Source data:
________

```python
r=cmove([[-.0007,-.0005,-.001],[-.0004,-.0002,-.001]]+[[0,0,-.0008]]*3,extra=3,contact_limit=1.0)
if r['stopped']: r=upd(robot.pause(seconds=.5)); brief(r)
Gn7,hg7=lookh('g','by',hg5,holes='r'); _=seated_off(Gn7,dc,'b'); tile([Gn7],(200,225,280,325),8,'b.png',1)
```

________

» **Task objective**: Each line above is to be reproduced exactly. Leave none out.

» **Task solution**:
```python
r=cmove([[-.0007,-.0005,-.001],[-.0004,-.0002,-.001]]+[[0,0,-.0008]]*3,extra=3,contact_limit=1.0)
if r['stopped']: r=upd(robot.pause(seconds=.5)); brief(r)
Gn7,hg7=lookh('g','by',hg5,holes='r'); _=seated_off(Gn7,dc,'b'); tile([Gn7],(200,225,280,325),8,'b.png',1)
```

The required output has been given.